Two recent efforts on the government’s part have been the establishment of the National Museums Foundation (Fundación Museos Nacionales), which centralizes the operations of the country’s thirteen public museums, and the development of the Misión Cultura, whose main objective is to preserve Venezuelan popular cultures and promote the development of a clearly articulated national identity. These institutions, both housed in the Ministry for the Popular Power of Culture (Ministerio del Poder Popular para la Cultura), call attention to the difficulty of coherently defining culture in Bolivarian Venezuela. Museums, in particular, are undergoing an identity crisis. In an effort to make their operations congruent with the goal of participatory democracy, the government has hosted several public forums to discuss the future of museums. These are generally attended by ardent Chávez supporters with little to no experience in cultural affairs who agree that before he came to power, museums were alienating and unwelcoming. For the most part, they want these institutions, regardless of their focus, to reflect the experiences of their neighboring communities. Though having significantly expanded their programming to address such concerns, museums still retain a deeply hierarchical structure, both in terms of the organization of their employees and in their adherence to artistic canons. It is difficult to see how they could actually function in a truly participatory way.
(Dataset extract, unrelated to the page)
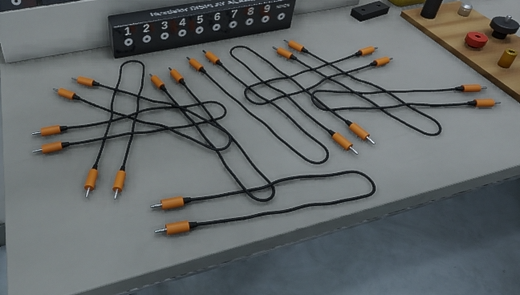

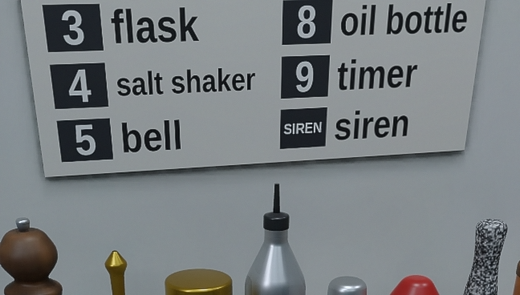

The Misión Cultura has a greater potential to achieve significant cultural changes and reach a wider public. It consists of a program of study, at the undergraduate and graduate levels, in cultural promotion and development whose aim is to “motivate community participation, guarantee massive access to culture, [and] impel the dissemination and creation of cultural manifestations by the popular and community sectors.”5 It is more likely that such a program will be able to reconcile the goals of participatory democracy and cultural access that have proven elusive in the museum realm.
Mexican artists of the post-revolutionary period made significant contributions to the history of art through their integration of formal innovation and social commitment. Though they were less effective in democratizing culture, whether by challenging canonical structures or erasing the boundaries between “high” and “low” art, their efforts did guarantee the preservation of folk arts and traditions. Culture in Bolivarian Venezuela has followed a different trajectory. So far, there has been no artistic renaissance, but perhaps this will prevent the cult of the individual that often accompanies such a phenomenon and allow for a more critical questioning of our assumptions about art and its institutions. The current situation presents a unique opportunity not only to make culture truly available to a public that has had limited resources and little access to education, but more importantly to broaden the concept of art so that participation may be possible at all levels.